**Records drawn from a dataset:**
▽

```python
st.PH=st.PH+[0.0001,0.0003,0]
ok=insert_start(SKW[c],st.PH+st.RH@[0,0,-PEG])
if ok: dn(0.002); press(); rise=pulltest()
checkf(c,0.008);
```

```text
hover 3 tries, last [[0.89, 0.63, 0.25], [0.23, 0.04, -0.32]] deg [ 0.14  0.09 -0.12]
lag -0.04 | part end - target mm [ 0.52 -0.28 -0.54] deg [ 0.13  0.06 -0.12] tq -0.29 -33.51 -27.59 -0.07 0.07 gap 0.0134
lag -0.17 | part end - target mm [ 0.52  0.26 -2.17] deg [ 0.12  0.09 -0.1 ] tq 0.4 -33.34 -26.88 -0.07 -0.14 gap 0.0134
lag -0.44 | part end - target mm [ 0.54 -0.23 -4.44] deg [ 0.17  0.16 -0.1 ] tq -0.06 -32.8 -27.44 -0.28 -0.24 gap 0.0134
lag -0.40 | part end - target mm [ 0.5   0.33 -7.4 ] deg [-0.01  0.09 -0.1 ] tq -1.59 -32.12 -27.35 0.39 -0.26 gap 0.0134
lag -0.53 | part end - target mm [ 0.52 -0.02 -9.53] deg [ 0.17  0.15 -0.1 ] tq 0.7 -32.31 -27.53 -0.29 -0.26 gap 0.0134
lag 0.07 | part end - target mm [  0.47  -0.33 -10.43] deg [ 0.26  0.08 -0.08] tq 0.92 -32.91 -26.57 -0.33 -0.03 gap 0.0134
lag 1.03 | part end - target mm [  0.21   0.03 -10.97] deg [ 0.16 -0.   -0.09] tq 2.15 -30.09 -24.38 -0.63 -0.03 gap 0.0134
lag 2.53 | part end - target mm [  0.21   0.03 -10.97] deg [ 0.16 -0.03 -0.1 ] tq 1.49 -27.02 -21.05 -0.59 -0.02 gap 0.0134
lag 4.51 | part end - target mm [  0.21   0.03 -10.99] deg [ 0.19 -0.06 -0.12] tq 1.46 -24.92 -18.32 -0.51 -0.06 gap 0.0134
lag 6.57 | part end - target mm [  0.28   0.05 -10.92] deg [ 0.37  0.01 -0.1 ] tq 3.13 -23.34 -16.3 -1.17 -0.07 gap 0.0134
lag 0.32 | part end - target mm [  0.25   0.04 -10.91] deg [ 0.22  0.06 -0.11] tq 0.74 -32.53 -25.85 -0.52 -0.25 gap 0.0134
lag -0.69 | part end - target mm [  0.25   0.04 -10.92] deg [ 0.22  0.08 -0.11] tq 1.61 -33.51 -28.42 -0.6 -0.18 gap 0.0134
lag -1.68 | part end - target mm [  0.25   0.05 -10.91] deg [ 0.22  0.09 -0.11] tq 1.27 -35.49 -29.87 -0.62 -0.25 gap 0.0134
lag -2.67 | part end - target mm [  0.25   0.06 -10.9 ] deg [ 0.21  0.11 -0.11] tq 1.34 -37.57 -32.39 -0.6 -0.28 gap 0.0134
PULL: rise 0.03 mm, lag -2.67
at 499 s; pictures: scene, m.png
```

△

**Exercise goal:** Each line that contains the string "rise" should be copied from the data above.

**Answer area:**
if ok: dn(0.002); press(); rise=pulltest()
PULL: rise 0.03 mm, lag -2.67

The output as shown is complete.